Erlaubnis für die Sammlung oder Behandlung von Abfällen (§ 25a Abs. 1 AWG 2002), Bestellung eines abfallrechtlichen Geschäftsführers (§ 26 Abs. 1 AWG 2002)

10.2.1.1.1. Erteilung, Verleihung und Anerkennung

Rz 207
Der Gebühr unterliegen behördliche Akte (amtliche Ausfertigungen), mit denen eine persönliche Befugnis zur Ausübung einer Erwerbstätigkeit erteilt oder eine bestehende Befähigung bzw. sonstige gesetzliche Voraussetzung zur Ausübung einer solchen Tätigkeit anerkannt wird. Aus den Begriffen "Erteilung", "Verleihung", "Bewilligung" und "Anerkennung" ist erkennbar, dass es sich um eine nach außen sichtbare Aktivität der Behörde handeln muss. Erwerbstätigkeiten, zu deren Ausübung kein nach außen erkennbarer behördlicher Anerkennungsakt für die Befähigung (Bescheid, Dekret, Eintragung in eine Liste) erforderlich ist, zu deren Anmeldung die Behörde also schweigen kann, fallen nicht unter diese Bestimmung. Anmeldungen solcher Erwerbstätigkeiten unterliegen auch nicht der Eingabengebühr nach § 14 TP 6 Abs. 2 Z 1 GebG (siehe Rz 309), wenn über die Eingabe keine schriftliche oder automationsunterstützte oder sonst technisch mögliche abschließende Erledigung zugestellt wird (siehe Rz 161).

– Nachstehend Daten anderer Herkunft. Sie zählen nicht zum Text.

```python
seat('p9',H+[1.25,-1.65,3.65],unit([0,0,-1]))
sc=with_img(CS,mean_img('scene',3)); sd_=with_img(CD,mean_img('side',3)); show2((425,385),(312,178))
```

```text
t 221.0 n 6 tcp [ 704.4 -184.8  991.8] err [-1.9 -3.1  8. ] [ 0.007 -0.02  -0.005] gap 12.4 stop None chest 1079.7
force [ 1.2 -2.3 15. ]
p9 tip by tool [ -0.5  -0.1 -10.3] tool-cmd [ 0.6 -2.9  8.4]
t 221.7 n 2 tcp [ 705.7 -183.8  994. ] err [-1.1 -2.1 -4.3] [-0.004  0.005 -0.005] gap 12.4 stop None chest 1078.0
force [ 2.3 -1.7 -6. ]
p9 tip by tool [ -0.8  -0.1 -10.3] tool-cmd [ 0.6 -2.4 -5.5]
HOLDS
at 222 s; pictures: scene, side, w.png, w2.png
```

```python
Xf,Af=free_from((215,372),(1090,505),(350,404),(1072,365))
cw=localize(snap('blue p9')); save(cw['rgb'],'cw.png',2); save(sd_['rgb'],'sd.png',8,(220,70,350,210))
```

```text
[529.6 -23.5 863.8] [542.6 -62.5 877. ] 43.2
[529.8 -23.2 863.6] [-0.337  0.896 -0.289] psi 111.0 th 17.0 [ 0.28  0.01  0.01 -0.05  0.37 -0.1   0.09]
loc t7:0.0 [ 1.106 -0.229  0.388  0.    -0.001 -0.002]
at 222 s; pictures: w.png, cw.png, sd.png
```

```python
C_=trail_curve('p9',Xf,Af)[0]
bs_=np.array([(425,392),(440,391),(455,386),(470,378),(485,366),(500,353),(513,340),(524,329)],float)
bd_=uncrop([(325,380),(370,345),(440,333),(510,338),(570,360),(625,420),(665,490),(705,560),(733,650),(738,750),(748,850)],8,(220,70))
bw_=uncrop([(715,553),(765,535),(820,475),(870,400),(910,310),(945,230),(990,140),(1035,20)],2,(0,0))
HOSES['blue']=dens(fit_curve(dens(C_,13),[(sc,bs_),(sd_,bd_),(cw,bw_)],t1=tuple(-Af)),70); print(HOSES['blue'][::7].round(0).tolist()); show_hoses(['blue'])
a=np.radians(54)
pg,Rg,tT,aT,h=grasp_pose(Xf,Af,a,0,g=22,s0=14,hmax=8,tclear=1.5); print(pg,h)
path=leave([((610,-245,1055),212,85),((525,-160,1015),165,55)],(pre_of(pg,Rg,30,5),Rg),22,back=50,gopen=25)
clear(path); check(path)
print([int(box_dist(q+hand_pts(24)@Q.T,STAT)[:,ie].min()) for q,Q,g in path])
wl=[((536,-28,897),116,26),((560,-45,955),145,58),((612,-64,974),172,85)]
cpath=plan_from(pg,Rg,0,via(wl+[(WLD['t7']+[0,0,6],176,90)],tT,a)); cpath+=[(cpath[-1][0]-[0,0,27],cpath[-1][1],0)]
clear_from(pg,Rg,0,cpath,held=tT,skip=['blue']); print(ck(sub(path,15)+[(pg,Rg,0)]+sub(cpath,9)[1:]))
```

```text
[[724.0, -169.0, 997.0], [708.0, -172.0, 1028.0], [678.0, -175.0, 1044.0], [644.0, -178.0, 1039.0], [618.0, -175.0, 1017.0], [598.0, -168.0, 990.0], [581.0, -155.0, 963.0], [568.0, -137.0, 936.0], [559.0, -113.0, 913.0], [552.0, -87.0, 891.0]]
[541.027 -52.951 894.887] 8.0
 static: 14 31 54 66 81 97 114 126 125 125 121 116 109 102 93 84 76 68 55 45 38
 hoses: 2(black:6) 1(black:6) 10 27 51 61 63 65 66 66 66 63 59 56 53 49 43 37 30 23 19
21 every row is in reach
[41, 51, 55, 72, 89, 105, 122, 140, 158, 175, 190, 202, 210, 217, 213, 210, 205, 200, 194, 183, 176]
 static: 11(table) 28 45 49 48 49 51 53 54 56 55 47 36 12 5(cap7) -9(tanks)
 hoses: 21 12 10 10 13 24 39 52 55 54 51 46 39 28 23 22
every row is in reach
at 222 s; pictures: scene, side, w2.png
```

10.2.1.1.2. Befähigung und Befugnis

Rz 208
"Befähigung" und "Befugnis" sind personenbezogene Merkmale. Für die Befähigung ergibt sich dies bereits aus dem Begriff selbst. Nicht jede erteilte Befugnis schlechthin, sondern nur eine solche ist gebührenpflichtig, die zur Aufnahme einer Erwerbstätigkeit durch eine bestimmte Person berechtigt.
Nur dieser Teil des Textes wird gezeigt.